名ピアニストエディ・デューチンの波乱に満ちた短い生涯を描いた伝記物語

映画「愛情物語」の批評記事を書いても、似たようなことを言いそうな気がしてきた。結局たった一本挙げるなんて無理なのだろうか。
posted at 2005/01/24 01:26 | Comment(5) | TrackBack(0) | 映像批評
この記事へのコメント
私もずいぶんこのDVD「野のユリ」を探していました。海外のサイトにつなぎましたがみつかりませんでした。やっとあたりました。ありがとうございます。いつもいつもこの映画のことだけを考えていました。ただバッハは重いですが「マタイ受難曲」です。
Posted by 藤田嗣人 at 2005年02月23日 13:16
>藤田嗣人さん、発売おめでとうございます!
それにしても、
どうしてこんな名作が未発売だったのかが不思議です。名作中の名作ですからね、早く観たいです。一度思い出してしまうと、あの「エ〜メン♪」のメロディが頭の中に鳴りだし、止まらなくなります。

ちなみに、
私も輸入版の購入を考え秋葉原に探しに行きました。お店の名前は忘れましたが、検索すればお店の案内も出てくると思います。他にお探しのモノがあれば海外サイトでなくても、注文できるのではないでしょうか。

デッキの問題がクリアされればの話ですけどね…。
Posted by 映太郎 at 2005年02月27日 06:47
この作品、白黒ではありませんでした。
私は長く観てないので、何か勘違いしてたようです。思い込みって恐ろしいものです。

ってか、早く観たい…。
Posted by 映太郎 at 2005年04月10日 21:12
シドニー・ポワチエの「野のユリ」1963年作と知ってびっくり。
私の心の中に残る名作の1つなのです。
私が幾つの時に観たのか、今となっては正確に思い出せないのですが、おそらく、10いくつだったのは間違いありません。
もう1度、大人になってから観てみたいと思って購入しょうとしたら、すでに生産中止と言われ、私は、生きている間にこの映画を見ることは出来ないのでしょうか?
誰か、私の願いを叶えてくれる人はいないのでしょうか?
それと「汚れなきいたずら」も見てみたいです。
この映画のDVDは、発売されているので観ることは可能です。
この映画もとてもすばらしい名画です。
Posted by 野の百合 at 2006年07月09日 20:59
野の百合さん、はじめまして!
私も今まで観てきた映画の中ではまずベスト1ほどの位置を占めています。発売直後に買ったDVDを今でもたまに観ていますしね。

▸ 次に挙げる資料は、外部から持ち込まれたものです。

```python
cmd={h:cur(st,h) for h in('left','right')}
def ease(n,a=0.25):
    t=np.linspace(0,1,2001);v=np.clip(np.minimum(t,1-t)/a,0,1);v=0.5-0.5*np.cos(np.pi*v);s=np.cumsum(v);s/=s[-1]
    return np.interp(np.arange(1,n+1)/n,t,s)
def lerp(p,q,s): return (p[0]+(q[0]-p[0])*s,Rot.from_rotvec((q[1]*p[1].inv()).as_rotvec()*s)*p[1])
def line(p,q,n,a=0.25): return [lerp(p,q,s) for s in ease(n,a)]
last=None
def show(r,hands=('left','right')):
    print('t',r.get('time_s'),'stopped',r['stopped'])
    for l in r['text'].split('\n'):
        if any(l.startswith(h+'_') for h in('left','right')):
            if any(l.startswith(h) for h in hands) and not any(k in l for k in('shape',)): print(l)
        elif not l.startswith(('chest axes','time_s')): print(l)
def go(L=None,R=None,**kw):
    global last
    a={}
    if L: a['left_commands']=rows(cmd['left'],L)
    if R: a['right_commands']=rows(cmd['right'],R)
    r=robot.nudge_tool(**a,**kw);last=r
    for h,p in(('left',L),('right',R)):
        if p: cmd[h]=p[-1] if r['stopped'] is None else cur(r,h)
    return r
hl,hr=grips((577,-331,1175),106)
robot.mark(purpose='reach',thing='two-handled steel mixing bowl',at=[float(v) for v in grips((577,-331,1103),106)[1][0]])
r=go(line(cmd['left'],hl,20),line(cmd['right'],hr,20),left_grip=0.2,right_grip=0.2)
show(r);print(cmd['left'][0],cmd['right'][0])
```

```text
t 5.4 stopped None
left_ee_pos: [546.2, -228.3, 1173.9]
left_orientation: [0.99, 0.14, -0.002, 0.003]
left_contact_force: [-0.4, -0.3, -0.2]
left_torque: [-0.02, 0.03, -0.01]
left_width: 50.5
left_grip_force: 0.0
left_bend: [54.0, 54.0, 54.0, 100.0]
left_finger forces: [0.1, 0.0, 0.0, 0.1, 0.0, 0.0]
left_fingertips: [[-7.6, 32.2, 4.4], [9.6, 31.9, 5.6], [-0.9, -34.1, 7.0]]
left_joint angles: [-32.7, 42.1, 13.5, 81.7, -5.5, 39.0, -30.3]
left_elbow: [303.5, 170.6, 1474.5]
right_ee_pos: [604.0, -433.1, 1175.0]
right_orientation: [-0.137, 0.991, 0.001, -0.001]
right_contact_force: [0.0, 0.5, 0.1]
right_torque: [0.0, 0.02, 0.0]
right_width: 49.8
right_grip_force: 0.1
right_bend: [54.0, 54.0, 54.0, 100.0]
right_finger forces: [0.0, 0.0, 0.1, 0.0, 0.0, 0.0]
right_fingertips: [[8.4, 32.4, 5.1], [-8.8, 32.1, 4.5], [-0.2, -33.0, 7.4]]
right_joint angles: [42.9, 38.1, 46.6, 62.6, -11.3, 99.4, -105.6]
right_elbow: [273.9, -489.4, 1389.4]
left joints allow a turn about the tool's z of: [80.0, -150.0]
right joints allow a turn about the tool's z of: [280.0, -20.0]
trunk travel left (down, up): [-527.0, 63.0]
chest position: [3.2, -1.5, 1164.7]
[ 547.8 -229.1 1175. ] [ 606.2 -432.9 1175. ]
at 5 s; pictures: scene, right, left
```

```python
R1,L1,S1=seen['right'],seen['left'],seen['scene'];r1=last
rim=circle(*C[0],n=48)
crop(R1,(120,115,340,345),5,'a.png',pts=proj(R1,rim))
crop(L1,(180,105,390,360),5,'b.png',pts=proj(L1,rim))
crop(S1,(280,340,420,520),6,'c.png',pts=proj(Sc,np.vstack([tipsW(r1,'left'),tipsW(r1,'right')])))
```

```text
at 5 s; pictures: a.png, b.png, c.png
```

考えてみれば私も小学校低学年の頃から観ていたようです。子供が喜ぶような特にこれといった盛り上がりも無いクセに、結構何度も観ていた気がします。きっと親が気にいっていたのでしょう。

あの、主人公がふと黙って何も求めずに去っていくラストシーン、あれは永遠の憧れでもあります。
自分も同じ状況だったらあのように振舞えるのか。何度も観るたびに憧れは募りますね。